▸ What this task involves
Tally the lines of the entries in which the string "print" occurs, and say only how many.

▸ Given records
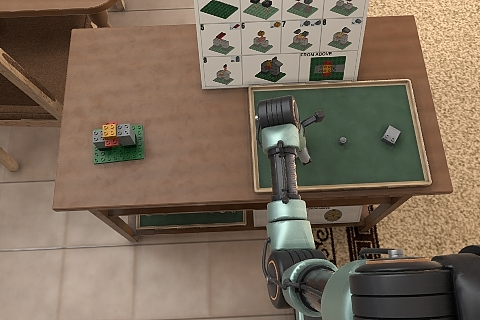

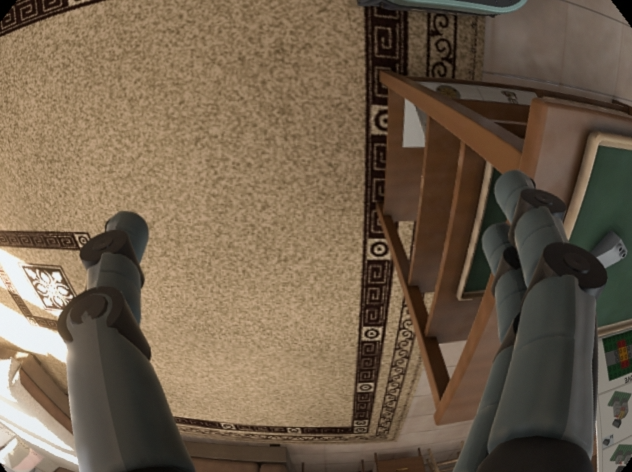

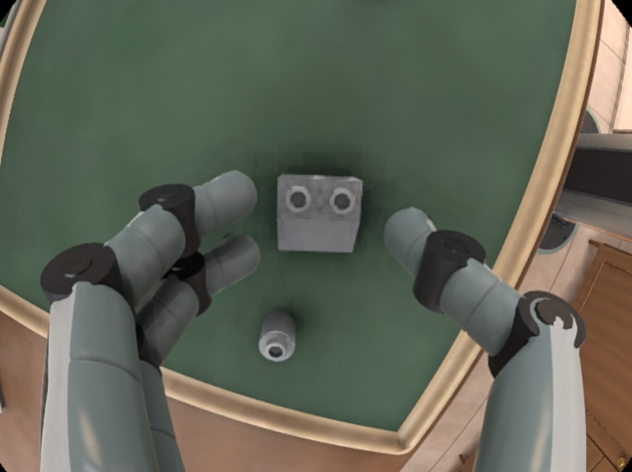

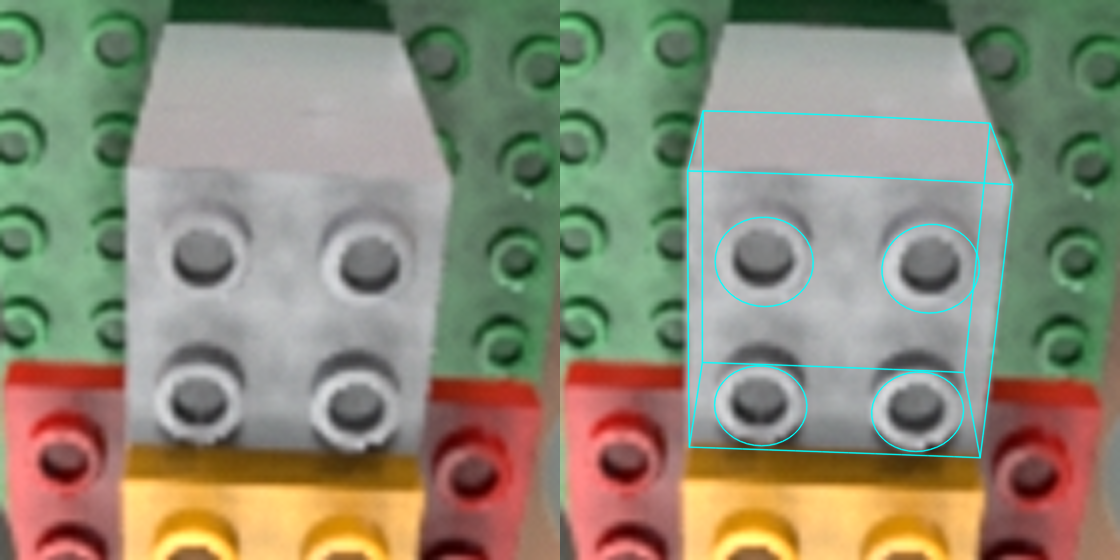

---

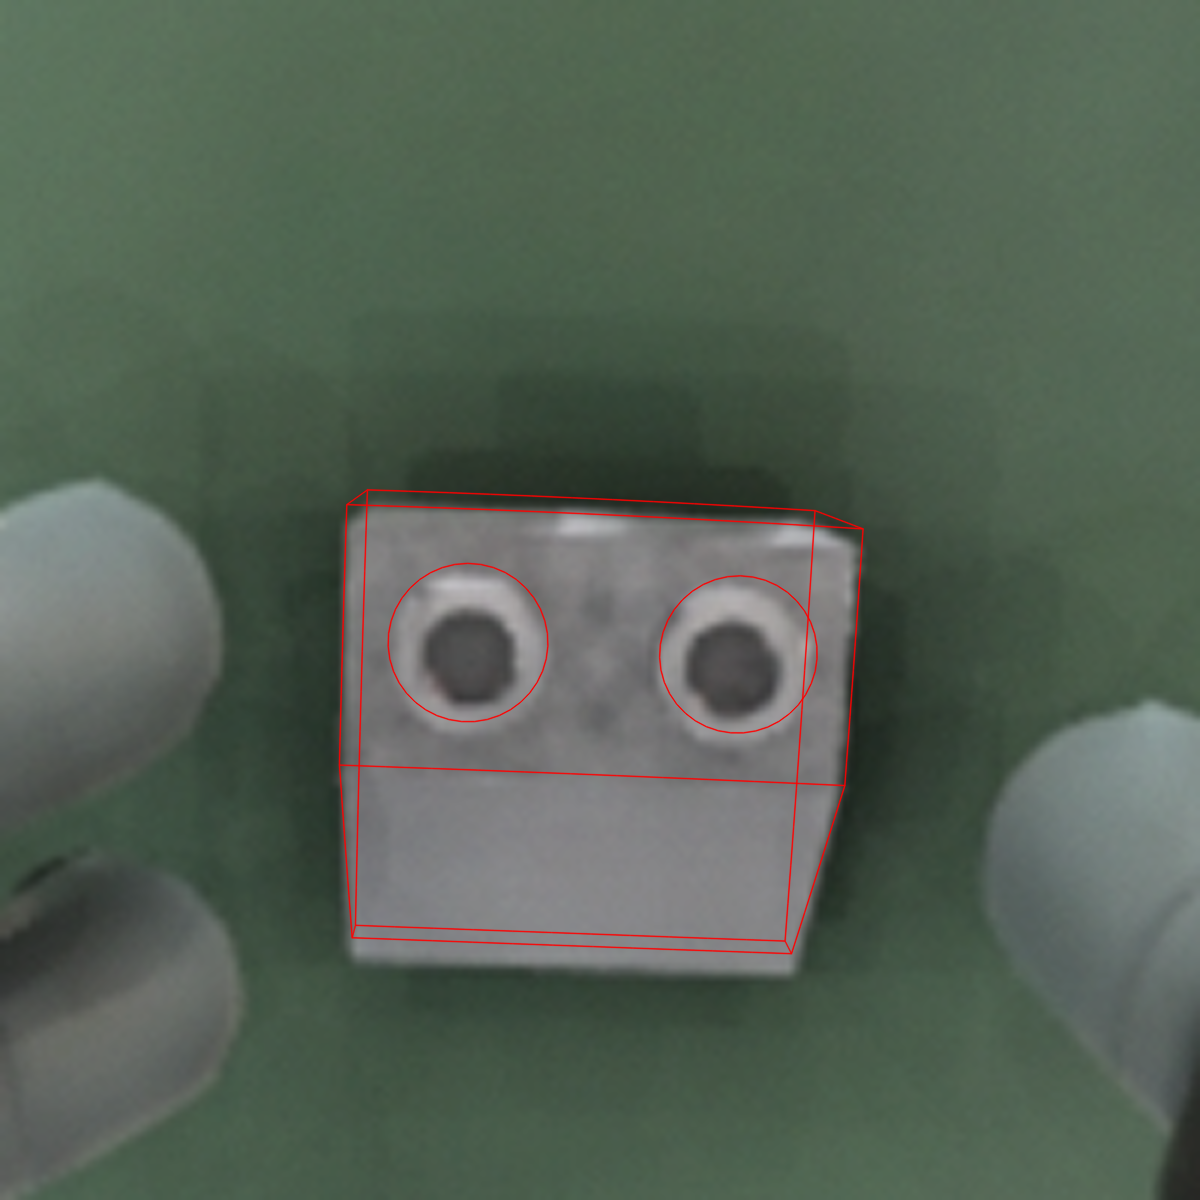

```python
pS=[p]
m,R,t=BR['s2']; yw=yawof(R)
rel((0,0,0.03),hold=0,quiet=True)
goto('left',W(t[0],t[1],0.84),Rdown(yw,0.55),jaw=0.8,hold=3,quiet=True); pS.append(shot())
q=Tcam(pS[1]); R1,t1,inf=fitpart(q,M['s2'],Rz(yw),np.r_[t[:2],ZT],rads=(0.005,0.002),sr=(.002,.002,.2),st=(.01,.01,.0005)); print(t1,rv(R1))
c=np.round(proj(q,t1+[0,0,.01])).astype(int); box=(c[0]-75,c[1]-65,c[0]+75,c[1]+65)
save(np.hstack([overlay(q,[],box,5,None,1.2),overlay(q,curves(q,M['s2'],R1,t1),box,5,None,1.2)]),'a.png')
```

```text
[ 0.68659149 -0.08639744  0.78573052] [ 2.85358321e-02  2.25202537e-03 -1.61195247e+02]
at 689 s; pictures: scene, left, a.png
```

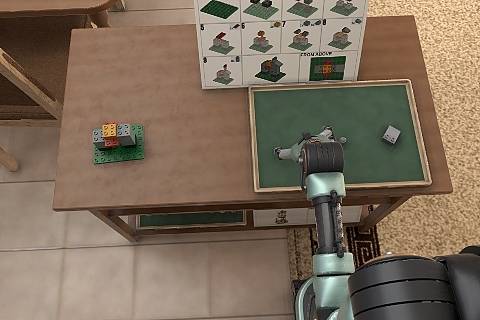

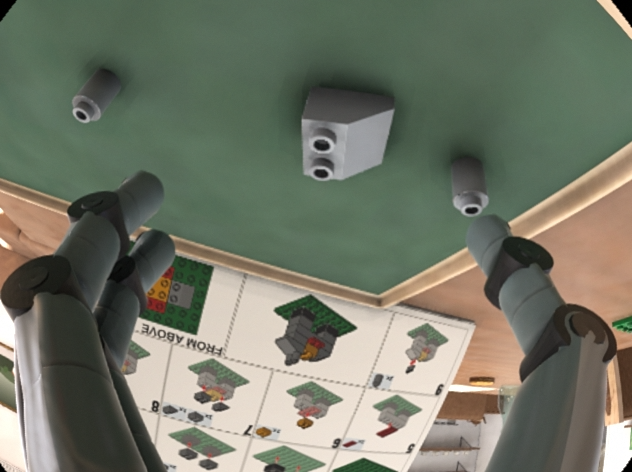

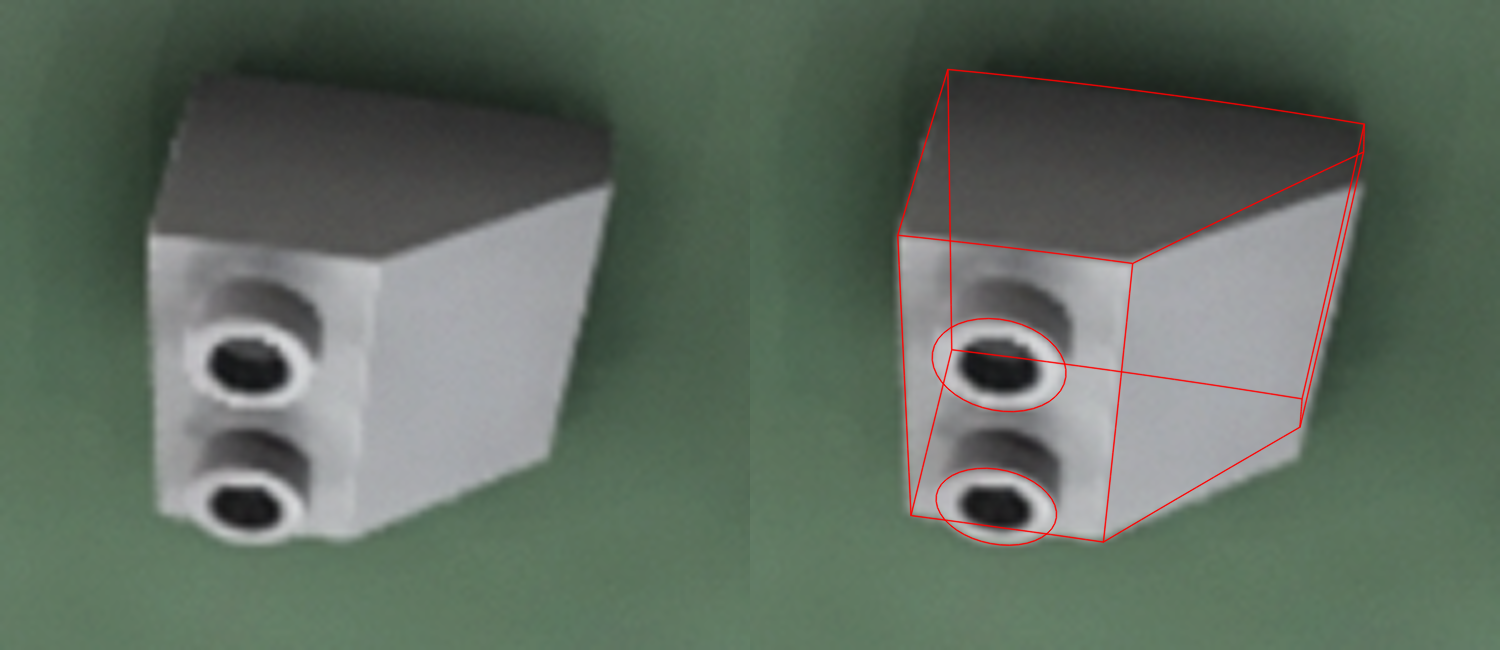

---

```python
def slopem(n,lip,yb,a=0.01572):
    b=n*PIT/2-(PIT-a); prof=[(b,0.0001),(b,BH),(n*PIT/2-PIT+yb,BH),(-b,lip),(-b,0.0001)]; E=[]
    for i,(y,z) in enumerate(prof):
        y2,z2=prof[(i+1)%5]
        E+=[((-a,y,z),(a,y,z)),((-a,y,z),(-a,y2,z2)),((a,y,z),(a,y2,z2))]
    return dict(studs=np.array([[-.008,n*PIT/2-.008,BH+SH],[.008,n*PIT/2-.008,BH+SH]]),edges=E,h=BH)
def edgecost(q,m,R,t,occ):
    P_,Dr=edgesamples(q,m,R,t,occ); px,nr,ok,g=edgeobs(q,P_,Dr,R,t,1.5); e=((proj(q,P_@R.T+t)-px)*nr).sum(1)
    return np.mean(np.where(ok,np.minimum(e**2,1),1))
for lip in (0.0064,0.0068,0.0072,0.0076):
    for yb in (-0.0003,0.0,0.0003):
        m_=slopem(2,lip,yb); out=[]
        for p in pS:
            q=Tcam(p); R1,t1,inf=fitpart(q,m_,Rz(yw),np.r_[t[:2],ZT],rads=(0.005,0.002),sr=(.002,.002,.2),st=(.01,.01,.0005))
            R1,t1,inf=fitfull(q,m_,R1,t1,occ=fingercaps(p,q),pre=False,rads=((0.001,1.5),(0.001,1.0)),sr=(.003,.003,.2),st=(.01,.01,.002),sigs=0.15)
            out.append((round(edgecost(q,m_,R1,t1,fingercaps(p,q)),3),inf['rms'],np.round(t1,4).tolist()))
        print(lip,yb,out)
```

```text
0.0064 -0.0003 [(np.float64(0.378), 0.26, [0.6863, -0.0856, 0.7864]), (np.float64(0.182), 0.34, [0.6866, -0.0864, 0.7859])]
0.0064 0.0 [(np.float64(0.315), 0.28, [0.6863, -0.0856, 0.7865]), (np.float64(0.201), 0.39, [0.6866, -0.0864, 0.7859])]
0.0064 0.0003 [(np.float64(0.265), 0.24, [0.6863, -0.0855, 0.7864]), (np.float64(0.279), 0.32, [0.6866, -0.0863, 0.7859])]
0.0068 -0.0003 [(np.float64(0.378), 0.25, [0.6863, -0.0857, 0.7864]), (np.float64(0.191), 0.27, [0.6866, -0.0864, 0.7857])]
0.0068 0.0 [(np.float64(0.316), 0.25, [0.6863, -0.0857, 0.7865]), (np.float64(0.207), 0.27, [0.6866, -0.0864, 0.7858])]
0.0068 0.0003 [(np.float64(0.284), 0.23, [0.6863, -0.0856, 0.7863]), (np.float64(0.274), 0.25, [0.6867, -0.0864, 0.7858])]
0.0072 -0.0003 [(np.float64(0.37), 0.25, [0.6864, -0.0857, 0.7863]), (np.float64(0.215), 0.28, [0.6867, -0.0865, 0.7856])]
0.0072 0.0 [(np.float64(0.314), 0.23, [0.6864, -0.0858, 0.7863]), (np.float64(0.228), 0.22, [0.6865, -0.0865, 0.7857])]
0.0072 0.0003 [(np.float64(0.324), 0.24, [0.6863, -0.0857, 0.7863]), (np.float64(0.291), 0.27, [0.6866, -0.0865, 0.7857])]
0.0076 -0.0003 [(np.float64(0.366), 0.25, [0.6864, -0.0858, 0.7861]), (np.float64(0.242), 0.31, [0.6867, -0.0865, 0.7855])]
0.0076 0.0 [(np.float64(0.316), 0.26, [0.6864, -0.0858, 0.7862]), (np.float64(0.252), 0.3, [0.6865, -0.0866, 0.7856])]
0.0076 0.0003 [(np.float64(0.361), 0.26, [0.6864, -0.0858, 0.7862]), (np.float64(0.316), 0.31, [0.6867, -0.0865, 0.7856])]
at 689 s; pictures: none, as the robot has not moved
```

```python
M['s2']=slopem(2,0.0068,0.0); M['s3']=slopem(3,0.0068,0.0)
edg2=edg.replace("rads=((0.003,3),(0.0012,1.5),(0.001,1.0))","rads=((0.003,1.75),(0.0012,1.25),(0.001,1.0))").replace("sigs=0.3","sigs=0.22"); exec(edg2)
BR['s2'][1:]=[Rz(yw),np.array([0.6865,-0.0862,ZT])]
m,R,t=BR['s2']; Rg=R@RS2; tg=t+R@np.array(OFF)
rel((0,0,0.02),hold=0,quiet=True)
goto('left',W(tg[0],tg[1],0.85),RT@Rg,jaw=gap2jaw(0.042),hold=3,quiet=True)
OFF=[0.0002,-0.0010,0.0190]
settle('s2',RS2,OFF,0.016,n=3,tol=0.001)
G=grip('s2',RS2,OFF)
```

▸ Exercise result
2